Com o título “Fuga burlesca de Trump nos lembra os filmes da Sessão da Tarde”, eis a coluna “Fora das 4 Linhas”, do Blogdoeliomar, assinada pelo jornalista e psicólogo Luiz Henrique Campos. “Para preservar Trump, os demais passageiros e autoridades que estavam ao seu redor parecem ter sido tratados como figurantes de história cujo protagonista precisava sobreviver a qualquer custo. Entre eles, inclusive, aqueles que poderiam ocupar a linha sucessória do poder americano. Tudo em nome da missão maior, naquele velho espírito do verso de Vandré: morrer pela pátria e morrer sem razão”, expõe o colunista.
Confira:
Há episódios da política internacional atualmente que parecem ter saído de roteiro de comédia da velha Sessão da Tarde da TV Globo. A suposta fuga de Donald Trump, em Ancara, de um avião para outro — e a história de seu deslocamento protegido em carro frigorífico diante do temor de possível atentado iraniano — tem todos os ingredientes dessas produções em que o surreal e a realidade se encontram sem cerimônia. A cena seria engraçada, não fosse o contexto. O homem considerado por muitos como o mais poderoso do planeta, cercado pela mais sofisticada estrutura de segurança que um Estado pode oferecer, precisando ser retirado às pressas de situação de risco, da forma como se deu, revela contradição perturbadora.
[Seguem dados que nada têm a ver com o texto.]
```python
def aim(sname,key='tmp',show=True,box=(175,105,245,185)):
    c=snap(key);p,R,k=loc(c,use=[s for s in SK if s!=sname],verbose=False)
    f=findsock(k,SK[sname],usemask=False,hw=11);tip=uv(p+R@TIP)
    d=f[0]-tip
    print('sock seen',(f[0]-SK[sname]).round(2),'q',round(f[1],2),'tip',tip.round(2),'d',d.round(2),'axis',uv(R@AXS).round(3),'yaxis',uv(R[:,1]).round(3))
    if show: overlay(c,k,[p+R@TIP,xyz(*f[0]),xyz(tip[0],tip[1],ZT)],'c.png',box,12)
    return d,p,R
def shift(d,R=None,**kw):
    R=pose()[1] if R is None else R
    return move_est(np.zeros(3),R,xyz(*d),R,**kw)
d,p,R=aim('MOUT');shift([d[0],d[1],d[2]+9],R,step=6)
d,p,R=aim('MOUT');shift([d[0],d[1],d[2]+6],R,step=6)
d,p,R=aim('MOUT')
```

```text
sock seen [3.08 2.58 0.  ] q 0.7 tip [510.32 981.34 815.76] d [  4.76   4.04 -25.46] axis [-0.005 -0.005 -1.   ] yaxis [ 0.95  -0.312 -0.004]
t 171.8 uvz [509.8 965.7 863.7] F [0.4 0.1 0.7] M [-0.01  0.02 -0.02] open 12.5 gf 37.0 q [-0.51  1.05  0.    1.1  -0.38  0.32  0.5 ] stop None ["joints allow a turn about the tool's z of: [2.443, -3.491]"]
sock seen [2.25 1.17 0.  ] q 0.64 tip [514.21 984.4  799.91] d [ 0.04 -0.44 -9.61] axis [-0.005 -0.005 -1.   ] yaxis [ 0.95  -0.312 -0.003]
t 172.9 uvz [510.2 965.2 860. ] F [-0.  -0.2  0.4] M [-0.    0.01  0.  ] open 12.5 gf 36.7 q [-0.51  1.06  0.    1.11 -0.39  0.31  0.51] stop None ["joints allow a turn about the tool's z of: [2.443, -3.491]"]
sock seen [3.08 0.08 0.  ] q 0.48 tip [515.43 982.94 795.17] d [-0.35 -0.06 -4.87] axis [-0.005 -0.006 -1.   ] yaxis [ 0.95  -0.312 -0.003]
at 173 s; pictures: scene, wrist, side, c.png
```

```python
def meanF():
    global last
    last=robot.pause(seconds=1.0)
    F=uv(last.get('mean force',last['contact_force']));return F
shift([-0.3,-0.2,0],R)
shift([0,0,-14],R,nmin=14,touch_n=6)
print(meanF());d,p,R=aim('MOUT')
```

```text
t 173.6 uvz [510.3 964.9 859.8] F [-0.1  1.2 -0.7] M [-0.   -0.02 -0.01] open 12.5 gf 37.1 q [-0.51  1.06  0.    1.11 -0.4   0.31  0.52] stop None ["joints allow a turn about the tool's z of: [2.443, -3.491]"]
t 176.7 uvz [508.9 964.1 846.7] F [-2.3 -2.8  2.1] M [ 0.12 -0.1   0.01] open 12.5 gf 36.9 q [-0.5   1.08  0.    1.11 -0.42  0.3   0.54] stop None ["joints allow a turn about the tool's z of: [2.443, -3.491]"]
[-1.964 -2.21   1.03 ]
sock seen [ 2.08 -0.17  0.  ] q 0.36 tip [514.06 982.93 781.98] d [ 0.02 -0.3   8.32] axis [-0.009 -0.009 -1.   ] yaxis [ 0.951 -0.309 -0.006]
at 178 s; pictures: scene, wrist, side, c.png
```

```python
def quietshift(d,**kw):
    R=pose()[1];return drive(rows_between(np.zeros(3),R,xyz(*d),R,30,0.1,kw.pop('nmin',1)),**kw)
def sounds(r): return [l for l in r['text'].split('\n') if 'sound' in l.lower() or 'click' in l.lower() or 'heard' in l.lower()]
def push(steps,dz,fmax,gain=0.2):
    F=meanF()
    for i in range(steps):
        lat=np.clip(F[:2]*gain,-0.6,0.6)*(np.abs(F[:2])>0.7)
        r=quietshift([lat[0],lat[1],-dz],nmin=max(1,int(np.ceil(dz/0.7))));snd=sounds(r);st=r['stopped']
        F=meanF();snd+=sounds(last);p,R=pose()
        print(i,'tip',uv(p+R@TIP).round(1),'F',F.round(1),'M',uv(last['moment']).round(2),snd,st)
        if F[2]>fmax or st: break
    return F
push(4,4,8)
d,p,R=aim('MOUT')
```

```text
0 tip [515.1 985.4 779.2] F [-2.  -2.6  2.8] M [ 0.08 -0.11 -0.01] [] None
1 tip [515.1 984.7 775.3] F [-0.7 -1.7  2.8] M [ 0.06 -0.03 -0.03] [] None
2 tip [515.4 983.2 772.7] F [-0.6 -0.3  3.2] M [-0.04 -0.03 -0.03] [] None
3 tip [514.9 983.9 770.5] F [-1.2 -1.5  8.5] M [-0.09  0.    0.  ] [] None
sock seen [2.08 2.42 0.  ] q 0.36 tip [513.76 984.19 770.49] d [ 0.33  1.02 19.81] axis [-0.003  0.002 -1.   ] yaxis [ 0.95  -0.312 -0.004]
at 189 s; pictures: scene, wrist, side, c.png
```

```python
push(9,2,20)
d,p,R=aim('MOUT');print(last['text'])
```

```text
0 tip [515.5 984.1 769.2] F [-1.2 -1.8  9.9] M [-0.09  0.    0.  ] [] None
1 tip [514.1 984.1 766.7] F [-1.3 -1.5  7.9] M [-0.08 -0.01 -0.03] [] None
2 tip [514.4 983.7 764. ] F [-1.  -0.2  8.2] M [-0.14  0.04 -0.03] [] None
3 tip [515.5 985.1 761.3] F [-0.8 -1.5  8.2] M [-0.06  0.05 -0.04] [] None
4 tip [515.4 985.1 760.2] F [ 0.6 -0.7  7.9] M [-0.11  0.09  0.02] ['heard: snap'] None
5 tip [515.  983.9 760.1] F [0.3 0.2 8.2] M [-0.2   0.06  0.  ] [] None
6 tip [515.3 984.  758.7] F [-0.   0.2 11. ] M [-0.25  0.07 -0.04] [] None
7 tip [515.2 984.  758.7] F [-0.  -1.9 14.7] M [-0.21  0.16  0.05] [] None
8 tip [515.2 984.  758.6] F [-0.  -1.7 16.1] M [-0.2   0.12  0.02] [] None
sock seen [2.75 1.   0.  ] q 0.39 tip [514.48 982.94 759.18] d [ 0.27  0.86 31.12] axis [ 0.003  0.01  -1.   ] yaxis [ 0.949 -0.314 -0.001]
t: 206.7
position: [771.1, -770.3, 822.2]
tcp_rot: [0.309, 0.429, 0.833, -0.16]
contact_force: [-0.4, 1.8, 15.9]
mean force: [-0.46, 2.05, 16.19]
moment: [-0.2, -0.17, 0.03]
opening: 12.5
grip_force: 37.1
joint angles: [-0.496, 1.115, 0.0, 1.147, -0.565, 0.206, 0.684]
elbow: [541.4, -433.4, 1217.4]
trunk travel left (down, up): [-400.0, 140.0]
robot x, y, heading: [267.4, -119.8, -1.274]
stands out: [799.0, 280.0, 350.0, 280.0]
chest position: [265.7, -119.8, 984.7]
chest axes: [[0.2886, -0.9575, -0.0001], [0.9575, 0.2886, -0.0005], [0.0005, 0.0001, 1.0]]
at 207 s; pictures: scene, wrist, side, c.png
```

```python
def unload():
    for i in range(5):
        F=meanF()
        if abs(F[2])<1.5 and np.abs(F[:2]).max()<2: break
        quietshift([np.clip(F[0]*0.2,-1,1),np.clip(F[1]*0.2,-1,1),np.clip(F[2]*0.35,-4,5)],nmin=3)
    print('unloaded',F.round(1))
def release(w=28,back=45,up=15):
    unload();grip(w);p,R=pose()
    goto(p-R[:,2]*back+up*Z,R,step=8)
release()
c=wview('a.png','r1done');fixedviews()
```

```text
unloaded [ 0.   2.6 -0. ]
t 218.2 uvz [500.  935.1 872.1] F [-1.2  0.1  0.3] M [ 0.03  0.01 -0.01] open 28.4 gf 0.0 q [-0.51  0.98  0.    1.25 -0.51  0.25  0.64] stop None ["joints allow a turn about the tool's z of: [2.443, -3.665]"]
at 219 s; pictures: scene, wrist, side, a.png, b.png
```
Se alguém como Trump, protegido por agentes, tecnologia e protocolos de segurança, não está completamente a salvo, o que dizer dos seres humanos comuns, que atravessam diariamente um mundo cada vez mais imprevisível? Há ainda aspecto quase burlesco na operação. Para preservar Trump, os demais passageiros e autoridades que estavam ao seu redor parecem ter sido tratados como figurantes de história cujo protagonista precisava sobreviver a qualquer custo. Entre eles, inclusive, aqueles que poderiam ocupar a linha sucessória do poder americano. Tudo em nome da missão maior, naquele velho espírito do verso de Vandré: morrer pela pátria e morrer sem razão.
O episódio, entretanto, merece menos gargalhadas do que reflexão. A retomada da visão de mundo baseada predominantemente na força, na intimidação e na lógica do inimigo permanente apenas amplia a paranoia internacional. Quando governos passam a enxergar ameaças em cada esquina, o medo deixa de ser consequência da política e passa a ser combustível dela. É nesse ambiente que prosperam os exageros, as teorias conspiratórias e as interpretações delirantes da realidade. A geopolítica parece, em alguns momentos, ter adquirido contornos de esquizofrenia coletiva, vide o despenteado presidente argentino, na qual dirigentes e seguidores transformam qualquer acontecimento em prova de conspiração.
O fato protagonizado por Trump talvez seja apenas uma cena pitoresca de um mundo perigosamente sério. Rimos da fuga, do carro frigorífico e da extravagância do roteiro. Mas, por trás da comédia involuntária, existe pergunta incômoda: até onde a humanidade armada, desconfiada e permanentemente assustada pretende chegar? Quando a política transforma o planeta em cenário de guerra permanente, até a realidade começa a parecer filme. O problema é que, desta vez, não há Sessão da Tarde capaz de interromper a transmissão.
*Luiz Henrique Campos
Jornalista e titular da coluna “Fora das 4 Linhas”, do Blogdoeliomar.